Bankers and lawyers used to earn good money for, among other things, due diligence, keeping records, keeping proof if the records were contested, and complying with burdensome laws and regulations.

Relatively recently, they have earned immense incomes claiming they had done those things without bothering to do them. I guess that the fee charged by the lawyers who didn’t glance at the evidence is the same as the fees charged by lawyers who check if something is true before telling it to a judge. Clearly, one can make a lot of money claiming to have done something difficult and time consuming without bothering to do it.

Banks charge fees for handling transactions, but clearly stopped bothering to, say, handle transfer of a mortgage in a way that the entity which paid them could foreclose when the time came.

Banks charge to exchange currencies. If they are trading pieces of paper for pieces of paper, then they have to hold money to do that and they have to keep people from stealing it. If I am taking money out of an ATM in a country with a different currency from my bank account, I am forcing some computer somewhere to multiply two numbers. Ouch.

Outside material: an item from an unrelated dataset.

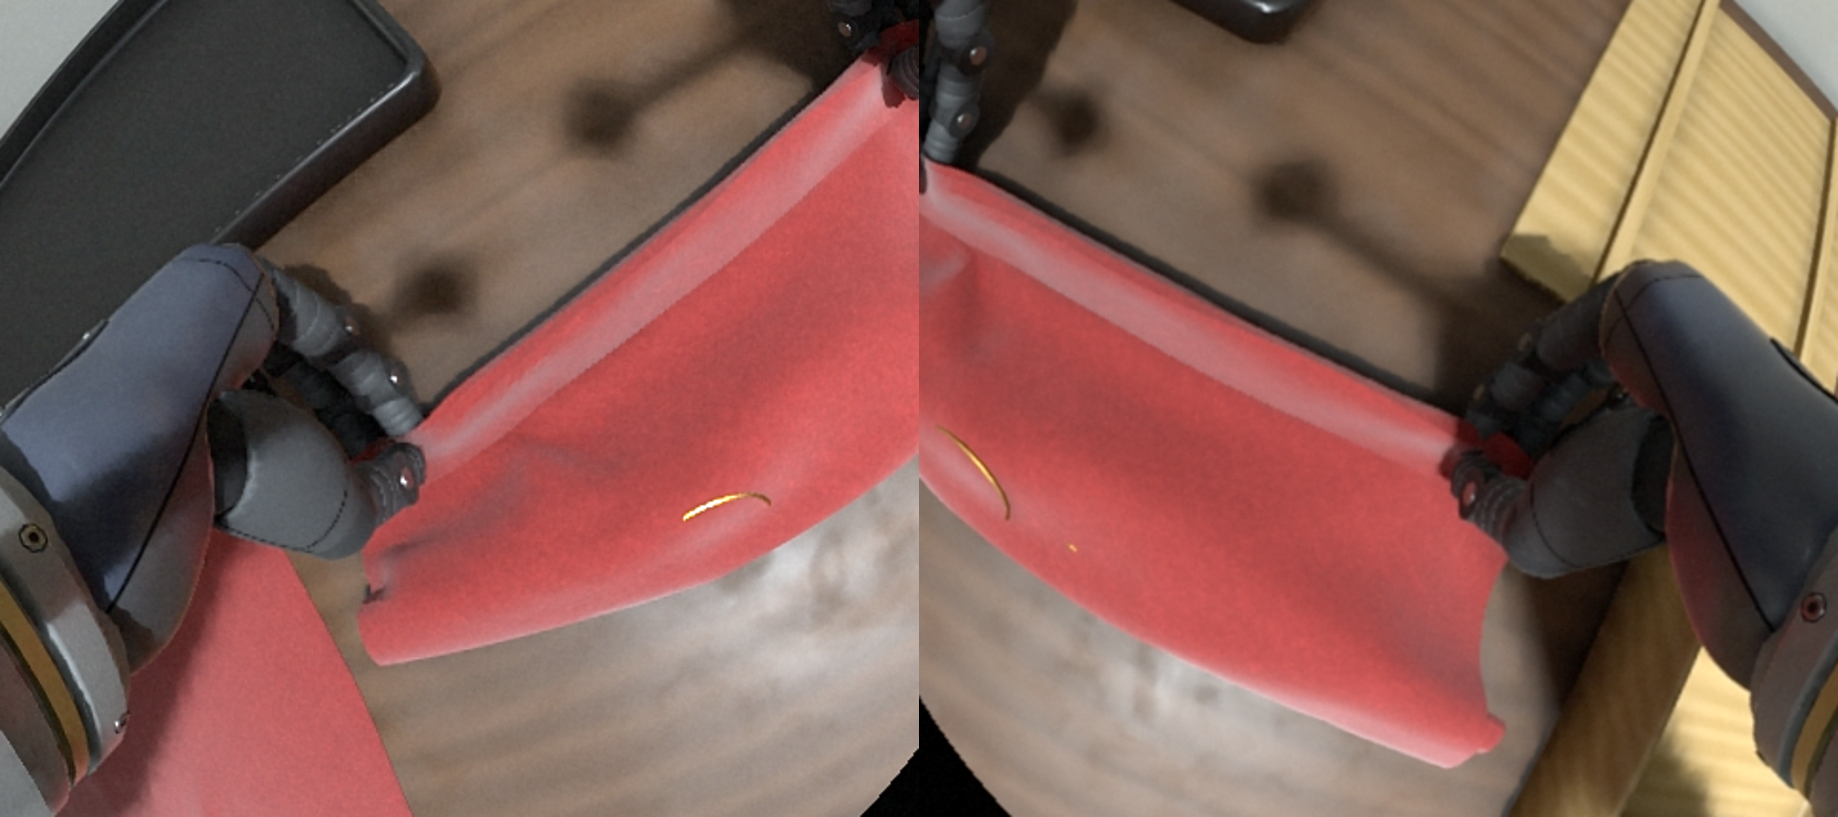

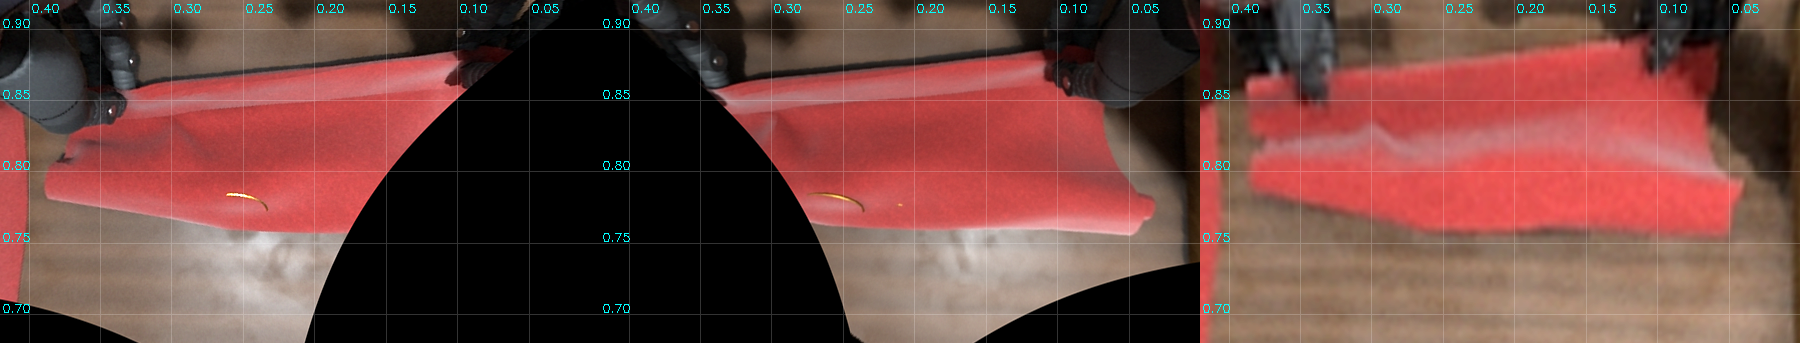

But they charge as if they were doing it with pen and paper (or maybe an abacus).

I’d guess that most of the huge profits of the financial services sector are based on separating gamblers from their money, but a large part come from charging for services not rendered and another large part come from charging a lot for services which cost very little to provide now that they have computers.

The terror at the idea that judges won’t accept “because I say so” as proof shows how much the system depends on no one checking what was actually done in exchange for the huge flow of fees.